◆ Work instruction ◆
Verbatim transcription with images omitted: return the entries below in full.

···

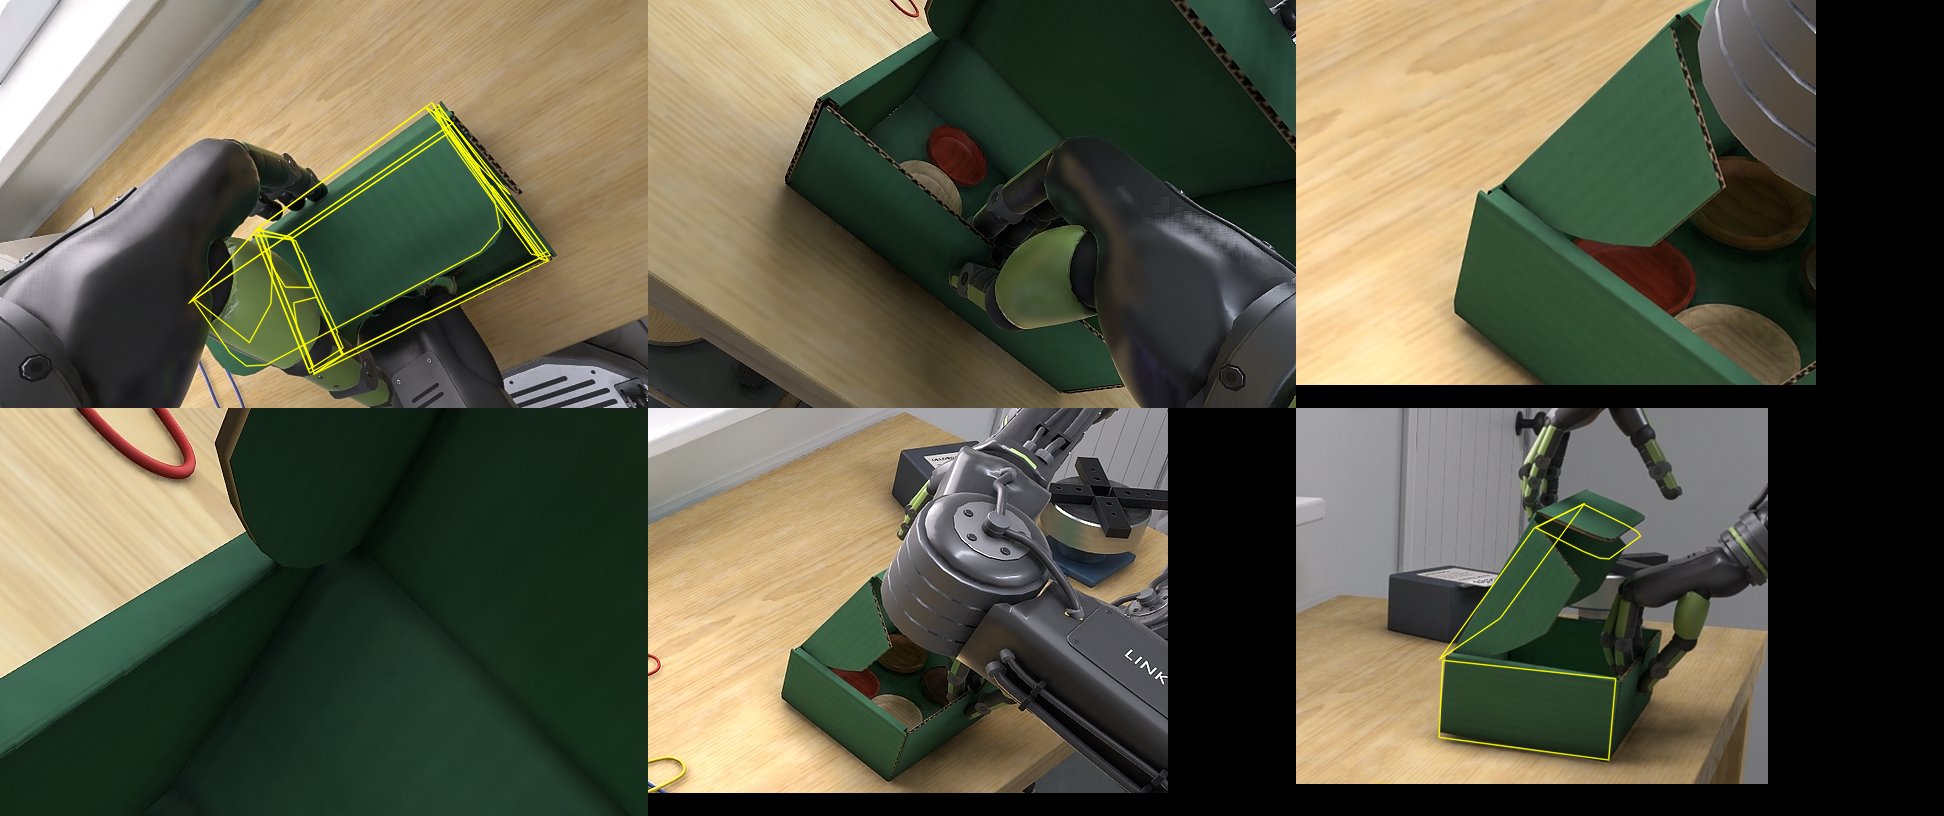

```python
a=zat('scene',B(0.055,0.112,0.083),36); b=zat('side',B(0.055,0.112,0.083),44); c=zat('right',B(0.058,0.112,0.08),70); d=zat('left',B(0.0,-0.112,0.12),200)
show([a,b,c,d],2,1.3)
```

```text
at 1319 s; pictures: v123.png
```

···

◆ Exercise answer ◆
```python
a=zat('scene',B(0.055,0.112,0.083),36); b=zat('side',B(0.055,0.112,0.083),44); c=zat('right',B(0.058,0.112,0.08),70); d=zat('left',B(0.0,-0.112,0.12),200)
show([a,b,c,d],2,1.3)
```

```text
at 1319 s; pictures: v123.png
```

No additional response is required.